8:00 am Short Course One Registration
8:30 Moderator’s Remarks
8:35 Automated Target Preparation for Gene Expression Microarrays
Frederic Raymond, M.S., Research Scientist, Functional Henomics, Microarray Facility, Nestle Research Center
While technical variability in sample preparation and chip processing may influence microarray-derived gene expression results, standardized and automated procedures can generate reproducible and comparable results across experimental replicates, studies and even platforms. We have therefore equipped our laboratory with a liquid handling system and programmed it to automatically perform all steps of the microarray target preparation, i.e. all procedures upstream the on-chip hybridization. Our fully integrated robotic platform can process up to 24 samples in parallel and reproducibly produces high-quality biotin-labeled cRNAs ready to be hybridized on one-colour oligonucleotide microarrays. We present technology development and applications.
9:05 Interpreting Microarray Experiments Using Functional Genomics
Nandini Raghavan, Ph.D., Principal Biostatistician, Non-Clinical Biostatistics, Johnson & Johnson Pharmaceutical Research & Development LLC
The accurate interpretation of results from microarray experiments has proven to be a challenging exercise. Much of the research effort thus far has focused on gene-specific analyses, and in addressing the ensuing multiple comparisons issue that arises when studying thousands of genes simultaneously. These approaches ignore relationships among genes, which can be useful for understanding the biological mechanisms underlying the observed expression changes. The evolution of gene annotation databases has now made it feasible to incorporate biological information about genes into the analysis. We present a structured approach to incorporating gene function and gene pathway information into the analysis of gene expression data. We present case studies which illustrate that analyses based on gene functions yield functionally more interpretable results than gene-specific analyses.

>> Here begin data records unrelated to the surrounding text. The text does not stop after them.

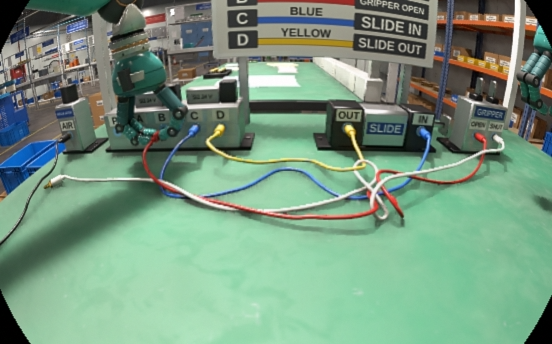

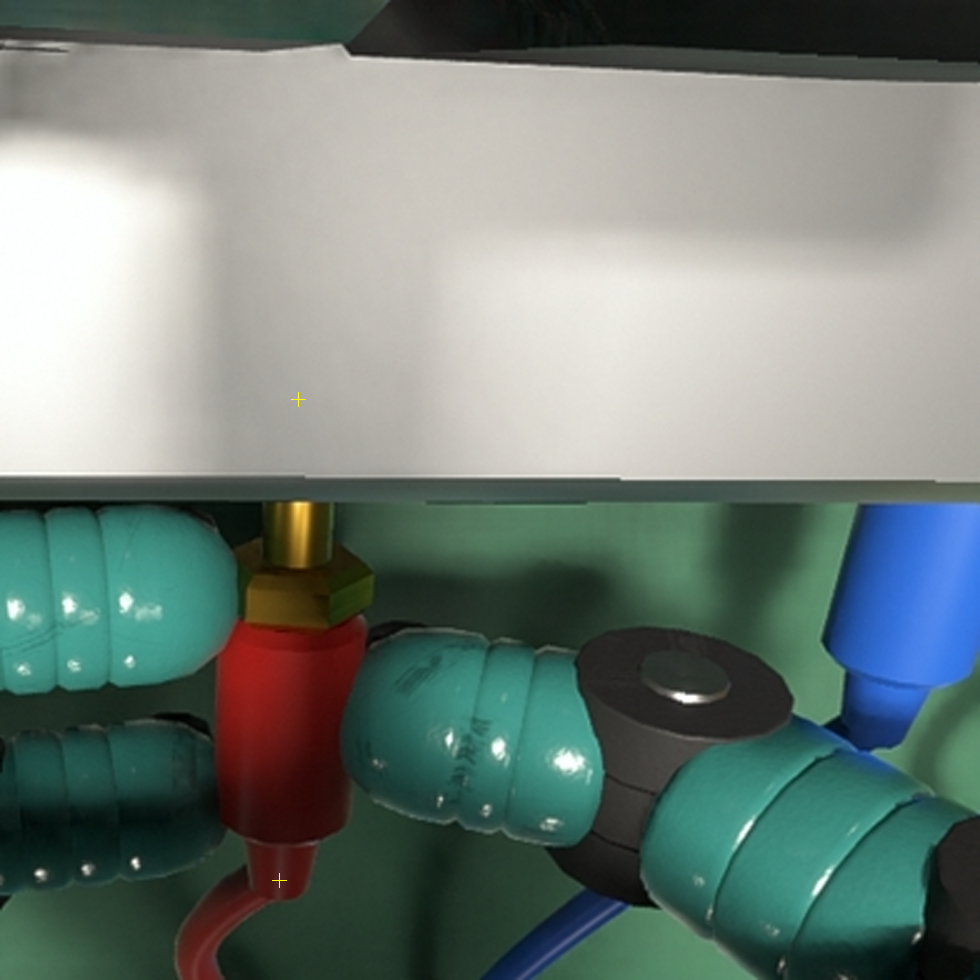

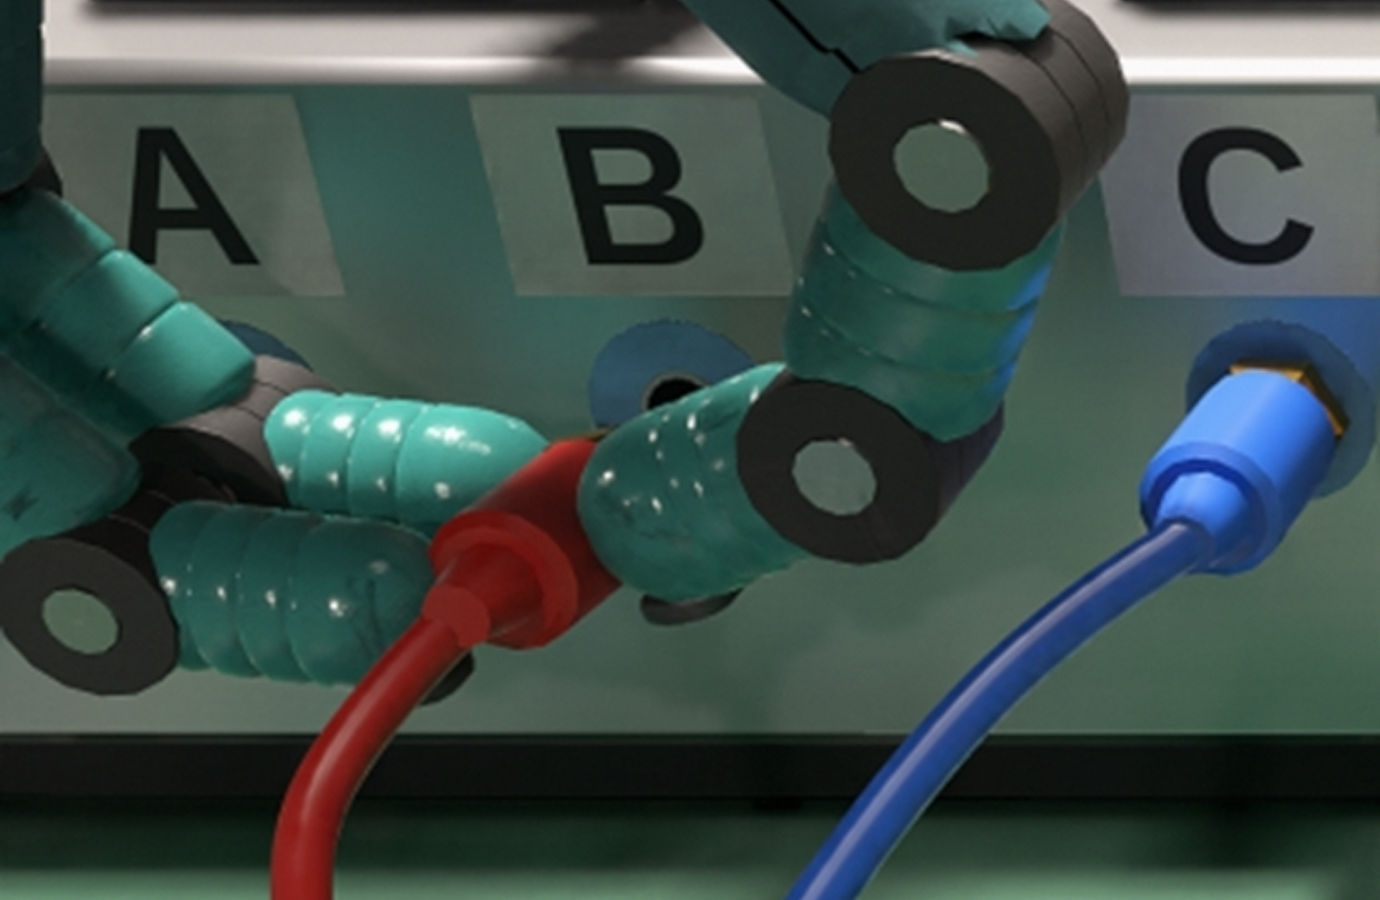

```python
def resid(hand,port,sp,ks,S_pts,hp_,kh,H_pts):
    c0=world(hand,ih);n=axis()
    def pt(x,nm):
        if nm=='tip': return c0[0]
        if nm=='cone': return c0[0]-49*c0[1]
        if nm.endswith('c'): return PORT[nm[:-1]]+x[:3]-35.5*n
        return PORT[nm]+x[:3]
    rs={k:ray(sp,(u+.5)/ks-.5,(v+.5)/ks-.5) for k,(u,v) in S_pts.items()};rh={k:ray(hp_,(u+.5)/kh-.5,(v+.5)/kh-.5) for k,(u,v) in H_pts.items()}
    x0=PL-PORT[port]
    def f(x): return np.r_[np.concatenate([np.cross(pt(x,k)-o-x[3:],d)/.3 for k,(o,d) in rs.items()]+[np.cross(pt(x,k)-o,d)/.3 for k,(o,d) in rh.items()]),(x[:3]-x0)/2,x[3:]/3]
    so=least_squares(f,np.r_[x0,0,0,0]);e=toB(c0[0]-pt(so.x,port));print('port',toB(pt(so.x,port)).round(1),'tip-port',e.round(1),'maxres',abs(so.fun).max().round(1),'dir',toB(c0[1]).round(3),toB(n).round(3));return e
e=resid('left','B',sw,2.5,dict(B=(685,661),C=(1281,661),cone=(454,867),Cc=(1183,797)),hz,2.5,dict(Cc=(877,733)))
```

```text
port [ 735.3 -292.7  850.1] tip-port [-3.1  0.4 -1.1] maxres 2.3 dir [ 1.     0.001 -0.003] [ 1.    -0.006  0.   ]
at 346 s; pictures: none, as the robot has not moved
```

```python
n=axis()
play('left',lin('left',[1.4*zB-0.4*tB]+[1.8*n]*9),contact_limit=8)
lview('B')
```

9:35 Tissue-Selective Genes and Their Roles in Drug Discovery
Wei Liu, Ph.D., Principal Scientist, Bioinformatics, Wyeth Research
With the existing vast amount of gene expression profiling data it is now possible to define genes that are selectively expressed in different tissues across the human body. The tissue-selective genes can provide insights to their functions and physiological roles in their selective tissues. An example will be given to illustrate the pathophysiological role of immune cells in chronic diseases as revealed by genes selectively expressed in various immune cells.
10:05 Coffee Break
10:30 Too Much Data, but Little Inter-Changeability: A Lesson Learned from Mining Public Data on Tissue Specificity of Gene Expression
Dan Li, Ph.D., Senior Research Scientist, Informatics, Eli Lilly and Company
Our objective is to test the data comparability between SAGE and microarray technologies, through examining gene expression profiles under normal physiological states across a variety of tissues. Comparative analysis indicated that there are significant discrepancies in gene expressions based on the microarray and SAGE platforms. Our analysis has revealed that the discrepancy is not likely caused by the heterogeneity of tissues used in these technologies, or other spurious correlations resulting from microarray probe design, abundance of genes, or gene function. Further investigation has suggested the discrepancy can be partially explained by errors in the original assignment of SAGE tags to genes due to the evolution of sequence databases. In addition, sequence analysis has indicated that many SAGE tags and Affymetrix array probe sets are mapped to different splice variants or different sequence regions although they represent the same gene, which also contributes to the observed discrepancies between SAGE and array expression data.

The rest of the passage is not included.